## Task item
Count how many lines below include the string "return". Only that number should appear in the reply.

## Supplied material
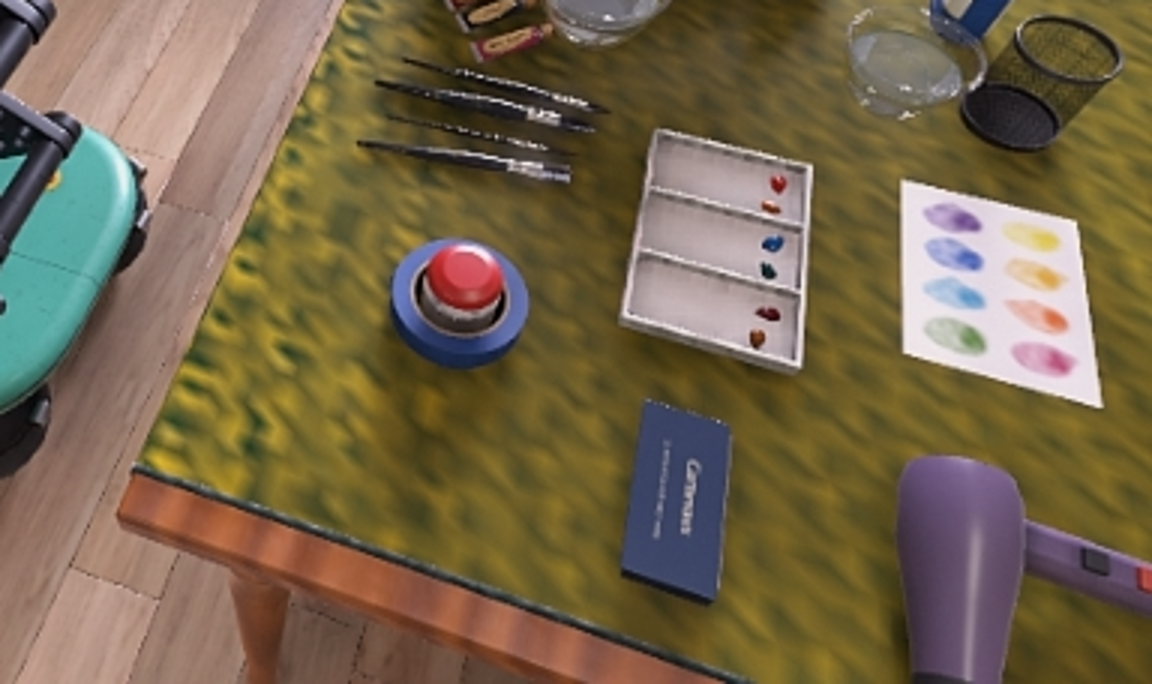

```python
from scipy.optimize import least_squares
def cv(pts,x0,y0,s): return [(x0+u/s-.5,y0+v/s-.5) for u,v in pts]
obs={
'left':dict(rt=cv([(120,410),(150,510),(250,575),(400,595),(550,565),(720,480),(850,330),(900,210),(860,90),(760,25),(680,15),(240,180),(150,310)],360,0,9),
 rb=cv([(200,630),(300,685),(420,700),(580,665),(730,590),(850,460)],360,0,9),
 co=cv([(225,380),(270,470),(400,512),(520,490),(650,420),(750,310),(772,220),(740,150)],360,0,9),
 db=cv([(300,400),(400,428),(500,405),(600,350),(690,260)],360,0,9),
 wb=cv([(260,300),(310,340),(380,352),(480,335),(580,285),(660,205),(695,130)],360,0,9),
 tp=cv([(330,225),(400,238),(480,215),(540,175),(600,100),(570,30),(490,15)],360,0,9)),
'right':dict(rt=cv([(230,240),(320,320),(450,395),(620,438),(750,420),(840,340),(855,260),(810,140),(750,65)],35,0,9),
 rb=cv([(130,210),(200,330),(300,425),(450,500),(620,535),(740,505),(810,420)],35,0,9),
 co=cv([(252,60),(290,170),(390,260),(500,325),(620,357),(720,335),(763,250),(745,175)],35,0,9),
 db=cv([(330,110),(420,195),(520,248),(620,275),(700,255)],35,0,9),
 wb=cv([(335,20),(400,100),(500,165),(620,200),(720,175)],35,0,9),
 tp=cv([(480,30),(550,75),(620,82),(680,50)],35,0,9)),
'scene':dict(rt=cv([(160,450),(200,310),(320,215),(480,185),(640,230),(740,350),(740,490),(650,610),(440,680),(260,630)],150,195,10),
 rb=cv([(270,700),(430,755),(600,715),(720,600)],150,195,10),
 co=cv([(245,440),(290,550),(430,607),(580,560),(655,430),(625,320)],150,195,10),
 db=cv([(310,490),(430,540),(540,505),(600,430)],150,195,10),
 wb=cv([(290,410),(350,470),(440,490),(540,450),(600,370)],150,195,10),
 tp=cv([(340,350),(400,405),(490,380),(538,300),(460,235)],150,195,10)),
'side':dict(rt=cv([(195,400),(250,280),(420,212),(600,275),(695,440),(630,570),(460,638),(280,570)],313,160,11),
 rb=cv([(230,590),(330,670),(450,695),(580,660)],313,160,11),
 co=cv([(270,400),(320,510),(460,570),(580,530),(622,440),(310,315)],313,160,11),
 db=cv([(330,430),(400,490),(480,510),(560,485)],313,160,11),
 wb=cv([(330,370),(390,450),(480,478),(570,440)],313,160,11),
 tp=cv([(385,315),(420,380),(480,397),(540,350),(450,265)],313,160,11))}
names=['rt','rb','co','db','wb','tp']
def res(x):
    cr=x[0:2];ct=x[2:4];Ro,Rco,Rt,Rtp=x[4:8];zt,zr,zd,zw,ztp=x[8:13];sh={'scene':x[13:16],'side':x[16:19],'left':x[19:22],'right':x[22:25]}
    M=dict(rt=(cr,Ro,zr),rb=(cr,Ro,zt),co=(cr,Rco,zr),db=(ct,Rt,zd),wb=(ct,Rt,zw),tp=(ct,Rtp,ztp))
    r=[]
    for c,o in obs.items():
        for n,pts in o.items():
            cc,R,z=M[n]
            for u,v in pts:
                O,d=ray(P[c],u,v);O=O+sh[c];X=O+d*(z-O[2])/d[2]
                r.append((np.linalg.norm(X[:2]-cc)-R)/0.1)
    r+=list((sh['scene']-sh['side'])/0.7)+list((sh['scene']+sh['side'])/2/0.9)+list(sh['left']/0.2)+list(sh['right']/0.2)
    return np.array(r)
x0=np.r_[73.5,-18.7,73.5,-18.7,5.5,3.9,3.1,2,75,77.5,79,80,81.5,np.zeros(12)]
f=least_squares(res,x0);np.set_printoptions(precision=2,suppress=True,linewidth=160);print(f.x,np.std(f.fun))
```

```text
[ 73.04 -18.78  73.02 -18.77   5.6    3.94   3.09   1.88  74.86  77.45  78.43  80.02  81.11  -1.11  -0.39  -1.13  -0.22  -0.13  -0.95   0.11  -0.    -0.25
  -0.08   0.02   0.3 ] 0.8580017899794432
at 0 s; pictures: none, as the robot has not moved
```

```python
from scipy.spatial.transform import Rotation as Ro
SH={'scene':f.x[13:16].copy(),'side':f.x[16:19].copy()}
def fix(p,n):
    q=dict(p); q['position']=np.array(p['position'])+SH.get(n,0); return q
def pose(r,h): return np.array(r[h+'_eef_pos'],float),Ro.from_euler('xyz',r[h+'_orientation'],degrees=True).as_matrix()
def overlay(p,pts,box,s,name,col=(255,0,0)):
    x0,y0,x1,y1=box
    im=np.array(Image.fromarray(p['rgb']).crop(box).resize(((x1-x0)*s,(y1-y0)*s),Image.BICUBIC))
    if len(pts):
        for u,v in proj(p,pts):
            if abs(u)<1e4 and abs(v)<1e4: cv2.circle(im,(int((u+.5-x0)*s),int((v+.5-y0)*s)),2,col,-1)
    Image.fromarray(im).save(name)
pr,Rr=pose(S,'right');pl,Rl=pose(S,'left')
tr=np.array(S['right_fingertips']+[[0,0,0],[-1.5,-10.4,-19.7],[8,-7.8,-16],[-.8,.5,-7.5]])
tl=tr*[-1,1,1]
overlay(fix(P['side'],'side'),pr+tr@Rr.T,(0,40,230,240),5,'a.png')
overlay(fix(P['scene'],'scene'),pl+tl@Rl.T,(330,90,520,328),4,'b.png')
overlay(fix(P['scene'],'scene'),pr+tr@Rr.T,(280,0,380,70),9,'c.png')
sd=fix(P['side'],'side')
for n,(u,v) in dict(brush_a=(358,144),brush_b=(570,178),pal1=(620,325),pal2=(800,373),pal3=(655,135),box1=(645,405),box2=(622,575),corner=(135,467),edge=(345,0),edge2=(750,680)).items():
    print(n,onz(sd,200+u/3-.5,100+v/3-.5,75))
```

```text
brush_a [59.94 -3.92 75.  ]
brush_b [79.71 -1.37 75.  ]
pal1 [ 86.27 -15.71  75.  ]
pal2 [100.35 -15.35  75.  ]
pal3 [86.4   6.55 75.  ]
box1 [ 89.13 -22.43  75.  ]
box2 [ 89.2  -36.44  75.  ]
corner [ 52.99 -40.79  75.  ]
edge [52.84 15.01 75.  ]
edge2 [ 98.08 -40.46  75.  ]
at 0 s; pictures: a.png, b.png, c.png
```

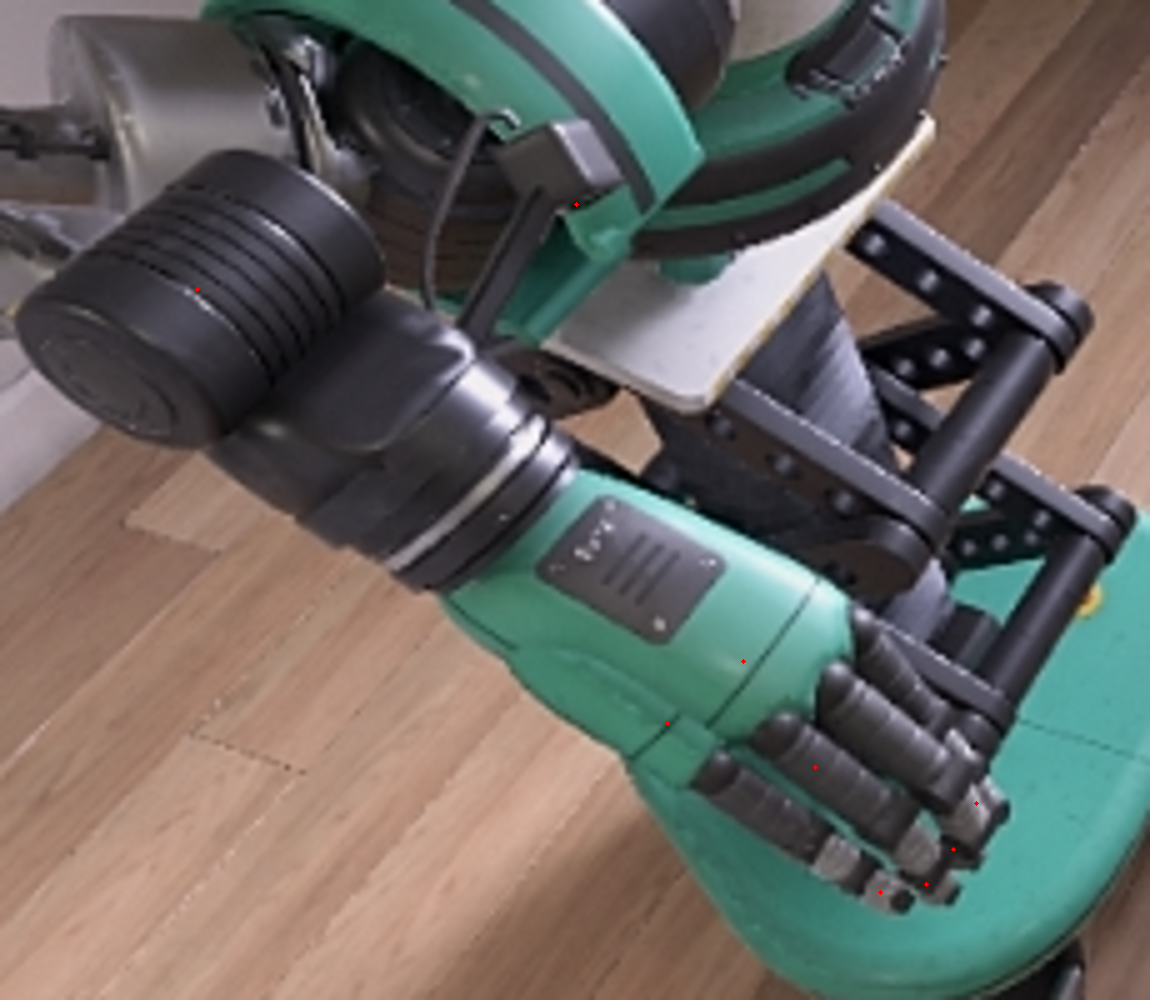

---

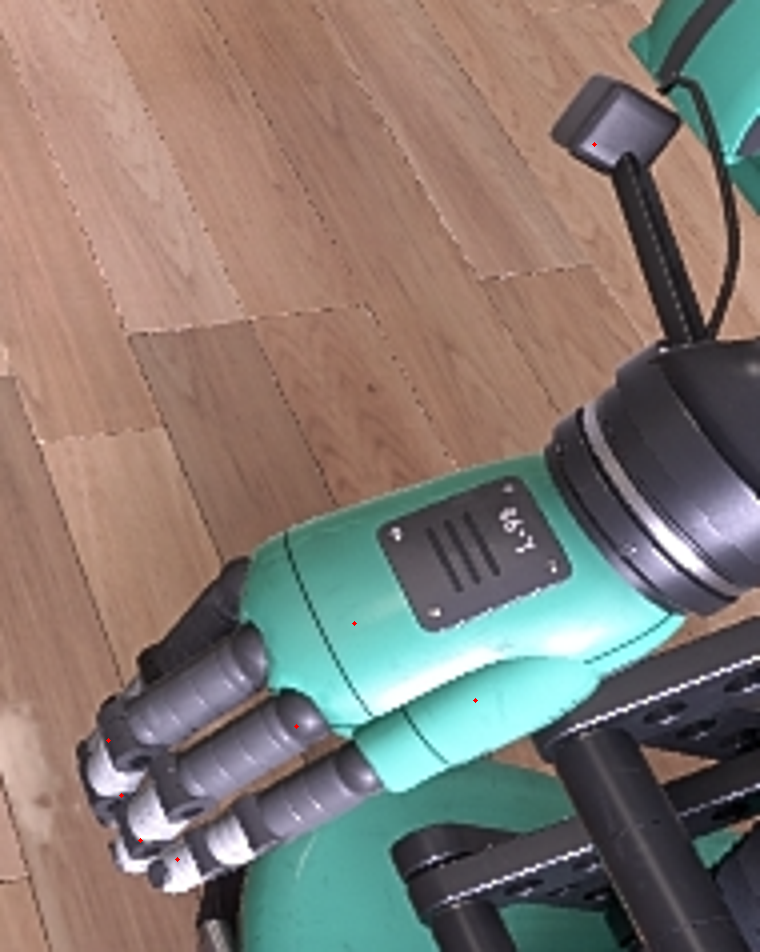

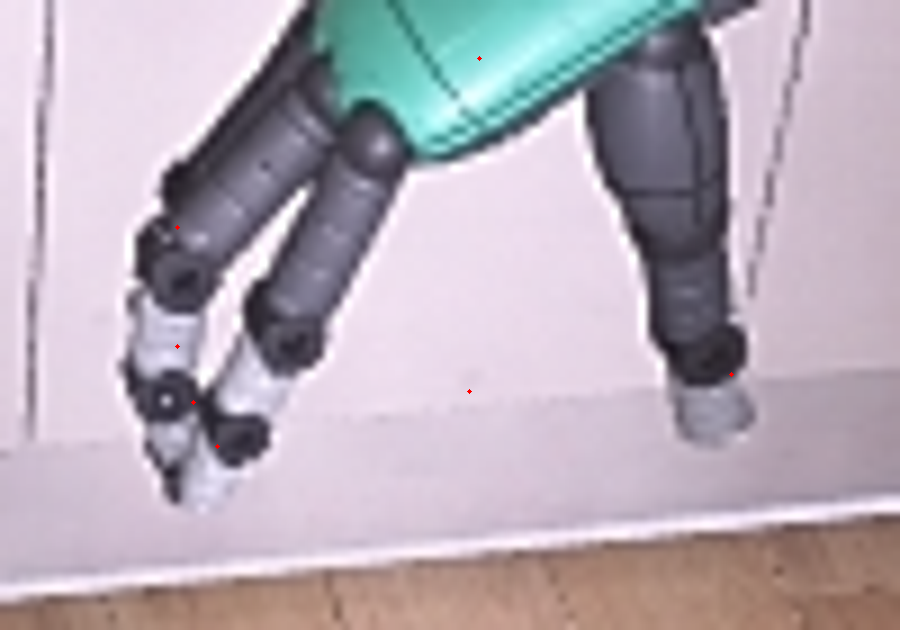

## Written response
4